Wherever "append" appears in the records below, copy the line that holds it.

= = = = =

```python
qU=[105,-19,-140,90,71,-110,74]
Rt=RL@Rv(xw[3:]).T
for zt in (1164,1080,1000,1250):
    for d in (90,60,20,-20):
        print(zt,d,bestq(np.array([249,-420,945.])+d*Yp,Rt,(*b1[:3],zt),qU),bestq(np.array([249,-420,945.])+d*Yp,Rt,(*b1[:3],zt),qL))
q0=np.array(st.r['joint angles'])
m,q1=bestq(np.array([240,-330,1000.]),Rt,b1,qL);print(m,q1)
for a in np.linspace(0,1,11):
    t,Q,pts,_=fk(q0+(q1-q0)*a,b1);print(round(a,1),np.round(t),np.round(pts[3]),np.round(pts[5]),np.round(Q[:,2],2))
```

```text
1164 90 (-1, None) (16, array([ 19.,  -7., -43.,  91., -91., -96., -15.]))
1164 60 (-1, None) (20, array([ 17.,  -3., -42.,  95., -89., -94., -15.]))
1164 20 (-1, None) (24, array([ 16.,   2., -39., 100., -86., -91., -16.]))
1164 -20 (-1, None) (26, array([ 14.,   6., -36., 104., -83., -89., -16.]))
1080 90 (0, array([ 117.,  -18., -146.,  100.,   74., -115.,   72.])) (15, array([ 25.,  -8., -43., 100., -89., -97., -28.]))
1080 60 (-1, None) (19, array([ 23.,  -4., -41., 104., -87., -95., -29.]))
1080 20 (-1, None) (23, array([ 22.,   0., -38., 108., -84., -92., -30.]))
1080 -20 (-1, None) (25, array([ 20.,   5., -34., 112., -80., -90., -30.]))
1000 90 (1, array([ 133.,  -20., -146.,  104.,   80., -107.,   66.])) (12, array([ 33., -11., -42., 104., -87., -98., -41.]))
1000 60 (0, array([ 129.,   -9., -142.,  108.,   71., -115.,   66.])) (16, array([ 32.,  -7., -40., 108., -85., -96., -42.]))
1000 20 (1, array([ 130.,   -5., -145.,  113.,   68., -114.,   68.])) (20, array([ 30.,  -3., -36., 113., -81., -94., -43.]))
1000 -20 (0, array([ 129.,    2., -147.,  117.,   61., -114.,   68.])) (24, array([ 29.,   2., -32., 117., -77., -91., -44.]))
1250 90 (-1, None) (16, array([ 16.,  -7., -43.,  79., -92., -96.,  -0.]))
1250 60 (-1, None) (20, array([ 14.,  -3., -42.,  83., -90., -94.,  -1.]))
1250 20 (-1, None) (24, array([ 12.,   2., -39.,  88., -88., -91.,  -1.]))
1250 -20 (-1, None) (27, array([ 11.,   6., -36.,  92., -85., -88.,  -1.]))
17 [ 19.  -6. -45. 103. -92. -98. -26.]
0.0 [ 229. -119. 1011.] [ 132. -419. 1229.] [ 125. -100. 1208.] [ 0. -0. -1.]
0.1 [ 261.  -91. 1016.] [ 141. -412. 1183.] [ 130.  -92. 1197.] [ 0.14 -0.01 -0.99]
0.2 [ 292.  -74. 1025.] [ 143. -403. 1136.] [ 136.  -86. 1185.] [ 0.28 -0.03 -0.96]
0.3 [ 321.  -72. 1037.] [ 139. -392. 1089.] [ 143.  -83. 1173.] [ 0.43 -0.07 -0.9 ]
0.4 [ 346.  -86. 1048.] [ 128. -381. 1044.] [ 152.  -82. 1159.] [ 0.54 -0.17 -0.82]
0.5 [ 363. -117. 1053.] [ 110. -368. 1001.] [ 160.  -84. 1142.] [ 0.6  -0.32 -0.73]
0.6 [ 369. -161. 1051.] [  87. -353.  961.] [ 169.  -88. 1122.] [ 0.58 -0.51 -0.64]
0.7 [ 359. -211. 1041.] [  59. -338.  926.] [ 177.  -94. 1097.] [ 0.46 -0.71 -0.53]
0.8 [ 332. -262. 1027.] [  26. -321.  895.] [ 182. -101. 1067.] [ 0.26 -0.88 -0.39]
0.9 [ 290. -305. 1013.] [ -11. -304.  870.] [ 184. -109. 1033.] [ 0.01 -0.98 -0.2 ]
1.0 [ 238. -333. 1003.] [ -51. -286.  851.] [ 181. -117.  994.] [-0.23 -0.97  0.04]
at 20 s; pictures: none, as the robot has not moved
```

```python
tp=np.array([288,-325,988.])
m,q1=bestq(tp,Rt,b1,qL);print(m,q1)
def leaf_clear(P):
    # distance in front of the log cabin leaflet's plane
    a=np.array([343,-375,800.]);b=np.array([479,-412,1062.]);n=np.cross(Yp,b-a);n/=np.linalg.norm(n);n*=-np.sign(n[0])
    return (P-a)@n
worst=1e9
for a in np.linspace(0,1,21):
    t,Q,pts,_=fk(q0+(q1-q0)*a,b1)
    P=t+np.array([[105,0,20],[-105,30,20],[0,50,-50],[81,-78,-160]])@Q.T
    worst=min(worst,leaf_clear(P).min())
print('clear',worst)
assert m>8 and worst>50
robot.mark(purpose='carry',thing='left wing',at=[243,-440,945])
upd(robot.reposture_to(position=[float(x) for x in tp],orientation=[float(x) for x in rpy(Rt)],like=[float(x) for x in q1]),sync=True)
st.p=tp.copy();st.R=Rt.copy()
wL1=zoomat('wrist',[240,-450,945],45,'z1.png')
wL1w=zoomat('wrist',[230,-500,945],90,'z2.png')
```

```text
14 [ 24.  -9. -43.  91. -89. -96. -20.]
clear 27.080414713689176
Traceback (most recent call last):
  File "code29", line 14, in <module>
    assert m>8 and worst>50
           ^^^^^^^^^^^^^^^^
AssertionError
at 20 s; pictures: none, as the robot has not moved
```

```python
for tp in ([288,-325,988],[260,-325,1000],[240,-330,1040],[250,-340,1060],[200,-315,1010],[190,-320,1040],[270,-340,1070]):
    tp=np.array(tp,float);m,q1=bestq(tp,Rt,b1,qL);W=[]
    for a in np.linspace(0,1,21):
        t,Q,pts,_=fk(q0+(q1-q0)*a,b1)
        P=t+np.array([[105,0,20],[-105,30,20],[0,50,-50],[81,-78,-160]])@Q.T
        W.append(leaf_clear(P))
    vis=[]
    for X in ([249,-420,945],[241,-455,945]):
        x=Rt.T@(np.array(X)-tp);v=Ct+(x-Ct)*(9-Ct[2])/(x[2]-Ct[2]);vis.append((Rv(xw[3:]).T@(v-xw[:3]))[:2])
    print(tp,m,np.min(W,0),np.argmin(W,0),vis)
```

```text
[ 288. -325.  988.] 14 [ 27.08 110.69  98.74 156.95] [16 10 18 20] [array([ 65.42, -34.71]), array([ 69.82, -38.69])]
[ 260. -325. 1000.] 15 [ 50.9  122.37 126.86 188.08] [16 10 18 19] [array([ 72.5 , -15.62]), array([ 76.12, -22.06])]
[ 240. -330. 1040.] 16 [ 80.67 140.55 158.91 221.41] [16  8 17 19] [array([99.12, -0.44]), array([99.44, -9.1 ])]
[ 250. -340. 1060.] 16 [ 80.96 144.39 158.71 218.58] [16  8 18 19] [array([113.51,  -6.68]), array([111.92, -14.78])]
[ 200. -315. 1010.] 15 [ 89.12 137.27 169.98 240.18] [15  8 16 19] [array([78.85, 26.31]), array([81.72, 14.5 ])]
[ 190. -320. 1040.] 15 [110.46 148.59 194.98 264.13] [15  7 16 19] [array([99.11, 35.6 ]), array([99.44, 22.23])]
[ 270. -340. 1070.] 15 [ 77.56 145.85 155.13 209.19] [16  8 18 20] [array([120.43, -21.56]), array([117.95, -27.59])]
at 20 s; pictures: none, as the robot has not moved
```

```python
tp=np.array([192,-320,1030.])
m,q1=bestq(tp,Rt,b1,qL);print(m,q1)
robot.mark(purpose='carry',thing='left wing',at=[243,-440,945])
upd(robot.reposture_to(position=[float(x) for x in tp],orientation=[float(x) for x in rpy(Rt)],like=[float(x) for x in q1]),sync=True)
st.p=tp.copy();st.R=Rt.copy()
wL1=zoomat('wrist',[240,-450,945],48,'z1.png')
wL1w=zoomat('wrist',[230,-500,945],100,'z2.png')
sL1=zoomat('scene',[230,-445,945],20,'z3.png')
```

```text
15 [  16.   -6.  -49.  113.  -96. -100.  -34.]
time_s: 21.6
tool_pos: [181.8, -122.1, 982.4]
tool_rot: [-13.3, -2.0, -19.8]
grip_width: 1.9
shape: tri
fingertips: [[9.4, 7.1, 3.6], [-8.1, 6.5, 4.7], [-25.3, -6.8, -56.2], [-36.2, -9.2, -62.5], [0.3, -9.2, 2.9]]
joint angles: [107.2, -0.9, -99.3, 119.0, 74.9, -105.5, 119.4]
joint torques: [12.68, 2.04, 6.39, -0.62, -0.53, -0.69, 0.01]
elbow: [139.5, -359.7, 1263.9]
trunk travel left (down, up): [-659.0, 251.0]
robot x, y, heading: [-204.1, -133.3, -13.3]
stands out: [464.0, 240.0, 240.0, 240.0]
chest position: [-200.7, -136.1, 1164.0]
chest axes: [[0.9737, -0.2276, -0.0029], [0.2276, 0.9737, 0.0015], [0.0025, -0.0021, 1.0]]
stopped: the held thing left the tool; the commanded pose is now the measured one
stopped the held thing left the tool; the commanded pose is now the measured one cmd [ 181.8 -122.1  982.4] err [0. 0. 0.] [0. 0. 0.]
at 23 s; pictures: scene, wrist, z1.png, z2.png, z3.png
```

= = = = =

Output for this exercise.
        W.append(leaf_clear(P))
        x=Rt.T@(np.array(X)-tp);v=Ct+(x-Ct)*(9-Ct[2])/(x[2]-Ct[2]);vis.append((Rv(xw[3:]).T@(v-xw[:3]))[:2])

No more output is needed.